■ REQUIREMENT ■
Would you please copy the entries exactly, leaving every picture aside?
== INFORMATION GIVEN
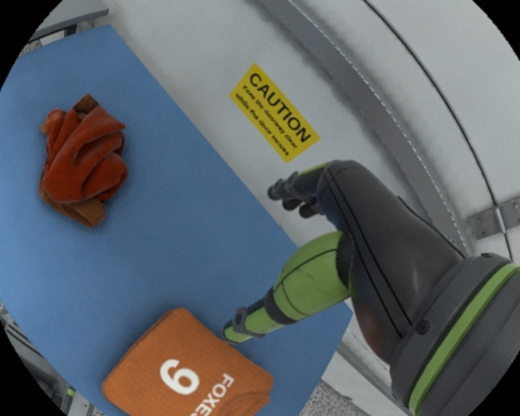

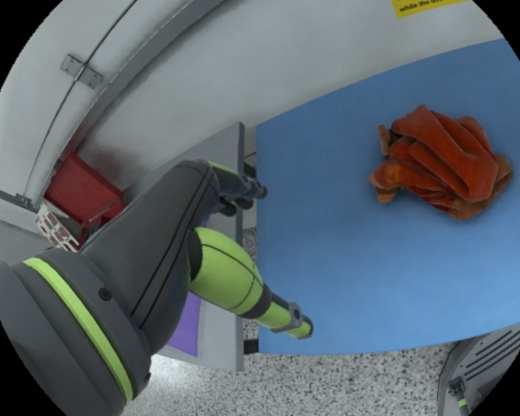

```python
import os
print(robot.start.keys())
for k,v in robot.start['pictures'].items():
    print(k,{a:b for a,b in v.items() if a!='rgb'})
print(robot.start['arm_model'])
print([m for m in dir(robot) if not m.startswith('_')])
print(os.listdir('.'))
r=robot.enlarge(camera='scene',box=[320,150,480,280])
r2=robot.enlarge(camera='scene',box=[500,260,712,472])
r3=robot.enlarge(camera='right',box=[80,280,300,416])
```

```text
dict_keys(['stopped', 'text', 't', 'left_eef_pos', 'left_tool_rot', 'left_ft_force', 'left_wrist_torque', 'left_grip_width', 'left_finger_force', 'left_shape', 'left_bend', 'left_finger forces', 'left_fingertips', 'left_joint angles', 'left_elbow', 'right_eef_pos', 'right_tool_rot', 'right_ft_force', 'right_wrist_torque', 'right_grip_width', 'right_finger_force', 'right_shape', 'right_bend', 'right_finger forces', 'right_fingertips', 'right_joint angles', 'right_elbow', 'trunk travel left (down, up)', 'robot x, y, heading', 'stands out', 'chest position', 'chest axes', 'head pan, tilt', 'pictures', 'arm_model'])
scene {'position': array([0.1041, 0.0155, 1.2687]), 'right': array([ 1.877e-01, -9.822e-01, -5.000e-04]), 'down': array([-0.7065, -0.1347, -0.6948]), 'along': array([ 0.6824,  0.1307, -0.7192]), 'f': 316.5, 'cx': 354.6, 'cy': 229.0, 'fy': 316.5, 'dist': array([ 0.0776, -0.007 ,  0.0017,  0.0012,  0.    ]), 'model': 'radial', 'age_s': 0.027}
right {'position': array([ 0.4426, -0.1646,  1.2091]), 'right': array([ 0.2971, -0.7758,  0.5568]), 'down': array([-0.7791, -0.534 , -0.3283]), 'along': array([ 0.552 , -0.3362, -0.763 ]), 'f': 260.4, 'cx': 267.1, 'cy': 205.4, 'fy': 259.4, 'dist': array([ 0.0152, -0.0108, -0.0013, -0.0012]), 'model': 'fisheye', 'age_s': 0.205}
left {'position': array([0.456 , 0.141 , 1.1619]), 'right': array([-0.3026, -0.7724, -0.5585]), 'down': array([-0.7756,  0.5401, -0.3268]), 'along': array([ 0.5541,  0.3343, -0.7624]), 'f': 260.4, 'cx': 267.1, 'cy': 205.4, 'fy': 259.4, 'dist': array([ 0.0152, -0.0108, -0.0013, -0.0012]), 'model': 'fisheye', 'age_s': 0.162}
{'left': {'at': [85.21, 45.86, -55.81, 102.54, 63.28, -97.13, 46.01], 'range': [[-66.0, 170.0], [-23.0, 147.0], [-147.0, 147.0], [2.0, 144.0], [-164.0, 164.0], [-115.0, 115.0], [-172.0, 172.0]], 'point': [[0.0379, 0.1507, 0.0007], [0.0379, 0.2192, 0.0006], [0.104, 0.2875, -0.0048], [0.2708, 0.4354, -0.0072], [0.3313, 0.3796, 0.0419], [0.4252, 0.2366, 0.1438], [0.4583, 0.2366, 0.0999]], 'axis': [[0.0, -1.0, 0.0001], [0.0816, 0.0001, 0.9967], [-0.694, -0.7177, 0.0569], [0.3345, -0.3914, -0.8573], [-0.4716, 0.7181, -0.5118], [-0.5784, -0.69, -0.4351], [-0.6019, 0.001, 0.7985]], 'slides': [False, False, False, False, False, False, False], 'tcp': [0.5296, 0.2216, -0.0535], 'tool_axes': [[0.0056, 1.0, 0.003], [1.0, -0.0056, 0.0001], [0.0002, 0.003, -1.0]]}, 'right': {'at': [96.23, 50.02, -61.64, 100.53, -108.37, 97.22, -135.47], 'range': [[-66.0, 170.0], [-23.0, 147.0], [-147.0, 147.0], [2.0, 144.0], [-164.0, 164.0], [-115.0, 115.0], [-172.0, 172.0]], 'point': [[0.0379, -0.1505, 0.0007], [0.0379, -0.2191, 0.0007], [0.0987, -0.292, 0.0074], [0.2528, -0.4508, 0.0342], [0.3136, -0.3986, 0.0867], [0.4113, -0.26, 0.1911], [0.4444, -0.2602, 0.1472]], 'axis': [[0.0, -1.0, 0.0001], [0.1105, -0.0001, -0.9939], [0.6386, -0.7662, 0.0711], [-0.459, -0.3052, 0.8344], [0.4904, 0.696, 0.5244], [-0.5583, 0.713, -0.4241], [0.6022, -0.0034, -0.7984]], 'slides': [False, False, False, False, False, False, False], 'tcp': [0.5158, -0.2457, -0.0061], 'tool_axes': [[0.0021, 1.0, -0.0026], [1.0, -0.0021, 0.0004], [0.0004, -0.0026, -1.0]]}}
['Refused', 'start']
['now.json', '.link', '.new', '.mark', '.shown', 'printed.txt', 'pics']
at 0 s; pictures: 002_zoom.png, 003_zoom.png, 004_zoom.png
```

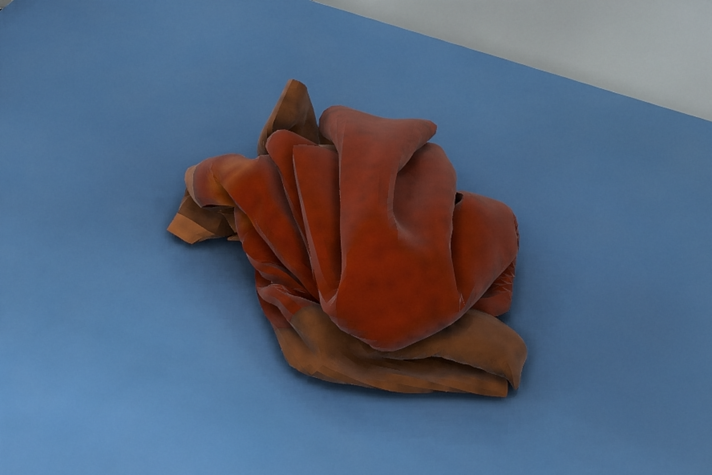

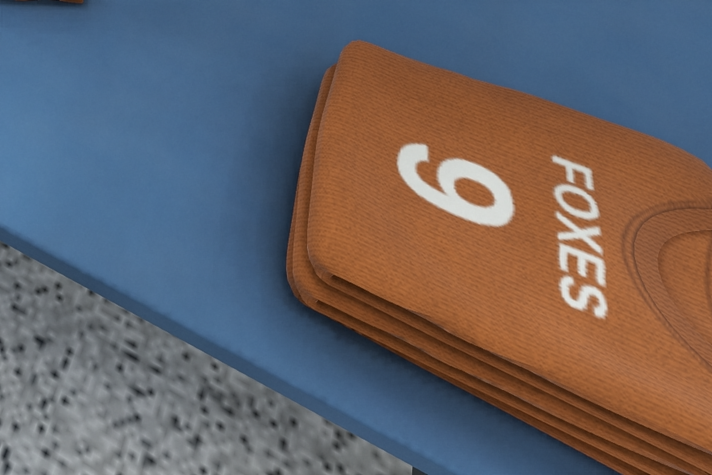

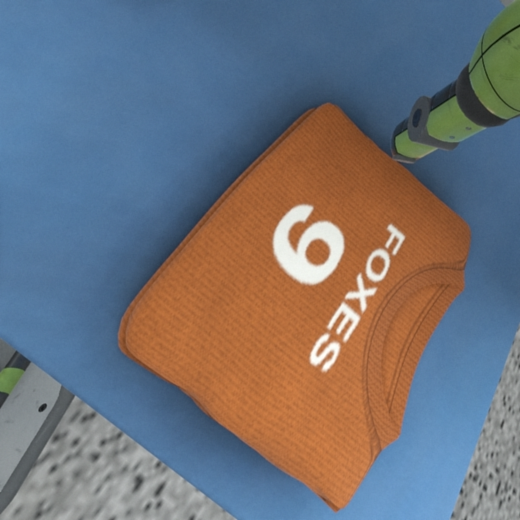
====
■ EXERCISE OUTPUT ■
```python
import os
print(robot.start.keys())
for k,v in robot.start['pictures'].items():
    print(k,{a:b for a,b in v.items() if a!='rgb'})
print(robot.start['arm_model'])
print([m for m in dir(robot) if not m.startswith('_')])
print(os.listdir('.'))
r=robot.enlarge(camera='scene',box=[320,150,480,280])
r2=robot.enlarge(camera='scene',box=[500,260,712,472])
r3=robot.enlarge(camera='right',box=[80,280,300,416])
```

```text
dict_keys(['stopped', 'text', 't', 'left_eef_pos', 'left_tool_rot', 'left_ft_force', 'left_wrist_torque', 'left_grip_width', 'left_finger_force', 'left_shape', 'left_bend', 'left_finger forces', 'left_fingertips', 'left_joint angles', 'left_elbow', 'right_eef_pos', 'right_tool_rot', 'right_ft_force', 'right_wrist_torque', 'right_grip_width', 'right_finger_force', 'right_shape', 'right_bend', 'right_finger forces', 'right_fingertips', 'right_joint angles', 'right_elbow', 'trunk travel left (down, up)', 'robot x, y, heading', 'stands out', 'chest position', 'chest axes', 'head pan, tilt', 'pictures', 'arm_model'])
scene {'position': array([0.1041, 0.0155, 1.2687]), 'right': array([ 1.877e-01, -9.822e-01, -5.000e-04]), 'down': array([-0.7065, -0.1347, -0.6948]), 'along': array([ 0.6824,  0.1307, -0.7192]), 'f': 316.5, 'cx': 354.6, 'cy': 229.0, 'fy': 316.5, 'dist': array([ 0.0776, -0.007 ,  0.0017,  0.0012,  0.    ]), 'model': 'radial', 'age_s': 0.027}
right {'position': array([ 0.4426, -0.1646,  1.2091]), 'right': array([ 0.2971, -0.7758,  0.5568]), 'down': array([-0.7791, -0.534 , -0.3283]), 'along': array([ 0.552 , -0.3362, -0.763 ]), 'f': 260.4, 'cx': 267.1, 'cy': 205.4, 'fy': 259.4, 'dist': array([ 0.0152, -0.0108, -0.0013, -0.0012]), 'model': 'fisheye', 'age_s': 0.205}
left {'position': array([0.456 , 0.141 , 1.1619]), 'right': array([-0.3026, -0.7724, -0.5585]), 'down': array([-0.7756,  0.5401, -0.3268]), 'along': array([ 0.5541,  0.3343, -0.7624]), 'f': 260.4, 'cx': 267.1, 'cy': 205.4, 'fy': 259.4, 'dist': array([ 0.0152, -0.0108, -0.0013, -0.0012]), 'model': 'fisheye', 'age_s': 0.162}
{'left': {'at': [85.21, 45.86, -55.81, 102.54, 63.28, -97.13, 46.01], 'range': [[-66.0, 170.0], [-23.0, 147.0], [-147.0, 147.0], [2.0, 144.0], [-164.0, 164.0], [-115.0, 115.0], [-172.0, 172.0]], 'point': [[0.0379, 0.1507, 0.0007], [0.0379, 0.2192, 0.0006], [0.104, 0.2875, -0.0048], [0.2708, 0.4354, -0.0072], [0.3313, 0.3796, 0.0419], [0.4252, 0.2366, 0.1438], [0.4583, 0.2366, 0.0999]], 'axis': [[0.0, -1.0, 0.0001], [0.0816, 0.0001, 0.9967], [-0.694, -0.7177, 0.0569], [0.3345, -0.3914, -0.8573], [-0.4716, 0.7181, -0.5118], [-0.5784, -0.69, -0.4351], [-0.6019, 0.001, 0.7985]], 'slides': [False, False, False, False, False, False, False], 'tcp': [0.5296, 0.2216, -0.0535], 'tool_axes': [[0.0056, 1.0, 0.003], [1.0, -0.0056, 0.0001], [0.0002, 0.003, -1.0]]}, 'right': {'at': [96.23, 50.02, -61.64, 100.53, -108.37, 97.22, -135.47], 'range': [[-66.0, 170.0], [-23.0, 147.0], [-147.0, 147.0], [2.0, 144.0], [-164.0, 164.0], [-115.0, 115.0], [-172.0, 172.0]], 'point': [[0.0379, -0.1505, 0.0007], [0.0379, -0.2191, 0.0007], [0.0987, -0.292, 0.0074], [0.2528, -0.4508, 0.0342], [0.3136, -0.3986, 0.0867], [0.4113, -0.26, 0.1911], [0.4444, -0.2602, 0.1472]], 'axis': [[0.0, -1.0, 0.0001], [0.1105, -0.0001, -0.9939], [0.6386, -0.7662, 0.0711], [-0.459, -0.3052, 0.8344], [0.4904, 0.696, 0.5244], [-0.5583, 0.713, -0.4241], [0.6022, -0.0034, -0.7984]], 'slides': [False, False, False, False, False, False, False], 'tcp': [0.5158, -0.2457, -0.0061], 'tool_axes': [[0.0021, 1.0, -0.0026], [1.0, -0.0021, 0.0004], [0.0004, -0.0026, -1.0]]}}
['Refused', 'start']
['now.json', '.link', '.new', '.mark', '.shown', 'printed.txt', 'pics']
at 0 s; pictures: 002_zoom.png, 003_zoom.png, 004_zoom.png
```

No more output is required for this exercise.